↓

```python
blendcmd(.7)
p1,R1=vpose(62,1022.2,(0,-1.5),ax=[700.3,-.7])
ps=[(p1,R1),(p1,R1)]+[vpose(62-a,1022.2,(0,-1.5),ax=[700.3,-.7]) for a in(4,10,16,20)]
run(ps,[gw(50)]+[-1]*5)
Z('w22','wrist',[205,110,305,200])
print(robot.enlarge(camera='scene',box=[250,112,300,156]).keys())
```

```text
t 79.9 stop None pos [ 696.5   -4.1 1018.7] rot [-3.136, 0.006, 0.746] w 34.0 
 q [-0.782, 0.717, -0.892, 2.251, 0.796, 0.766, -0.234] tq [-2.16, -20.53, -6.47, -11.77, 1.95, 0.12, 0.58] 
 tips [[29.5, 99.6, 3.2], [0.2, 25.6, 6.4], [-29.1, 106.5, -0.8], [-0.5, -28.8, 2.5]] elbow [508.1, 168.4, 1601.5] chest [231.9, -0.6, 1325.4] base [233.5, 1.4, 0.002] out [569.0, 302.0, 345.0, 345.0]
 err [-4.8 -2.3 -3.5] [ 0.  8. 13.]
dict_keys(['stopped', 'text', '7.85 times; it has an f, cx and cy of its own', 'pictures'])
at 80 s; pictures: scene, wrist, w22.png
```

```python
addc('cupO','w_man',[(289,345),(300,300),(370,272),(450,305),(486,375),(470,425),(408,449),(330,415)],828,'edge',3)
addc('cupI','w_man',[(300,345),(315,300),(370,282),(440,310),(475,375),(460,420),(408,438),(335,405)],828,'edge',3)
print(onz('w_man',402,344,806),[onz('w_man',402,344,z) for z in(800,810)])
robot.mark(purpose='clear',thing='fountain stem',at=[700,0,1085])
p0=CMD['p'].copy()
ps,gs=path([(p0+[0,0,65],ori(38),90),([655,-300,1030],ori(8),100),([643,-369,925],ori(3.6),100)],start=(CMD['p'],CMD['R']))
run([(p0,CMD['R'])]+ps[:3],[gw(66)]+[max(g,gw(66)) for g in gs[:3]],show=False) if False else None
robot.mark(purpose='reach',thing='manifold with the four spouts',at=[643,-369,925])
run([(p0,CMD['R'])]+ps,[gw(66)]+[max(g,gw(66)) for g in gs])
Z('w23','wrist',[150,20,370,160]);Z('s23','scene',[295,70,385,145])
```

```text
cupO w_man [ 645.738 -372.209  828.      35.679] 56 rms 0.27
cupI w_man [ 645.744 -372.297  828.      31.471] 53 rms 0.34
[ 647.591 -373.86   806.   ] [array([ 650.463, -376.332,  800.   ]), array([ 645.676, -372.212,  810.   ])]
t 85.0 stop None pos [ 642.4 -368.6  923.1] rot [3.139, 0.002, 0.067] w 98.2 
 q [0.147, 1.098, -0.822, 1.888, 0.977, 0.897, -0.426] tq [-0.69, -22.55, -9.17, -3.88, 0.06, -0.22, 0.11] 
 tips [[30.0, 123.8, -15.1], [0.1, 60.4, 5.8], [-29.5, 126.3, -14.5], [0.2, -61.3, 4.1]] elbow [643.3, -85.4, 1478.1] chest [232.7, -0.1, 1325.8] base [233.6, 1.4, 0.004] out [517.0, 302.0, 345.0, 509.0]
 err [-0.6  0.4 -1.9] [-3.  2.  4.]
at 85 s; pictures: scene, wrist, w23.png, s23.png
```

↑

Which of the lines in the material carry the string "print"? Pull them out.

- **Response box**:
print(robot.enlarge(camera='scene',box=[250,112,300,156]).keys())
print(onz('w_man',402,344,806),[onz('w_man',402,344,z) for z in(800,810)])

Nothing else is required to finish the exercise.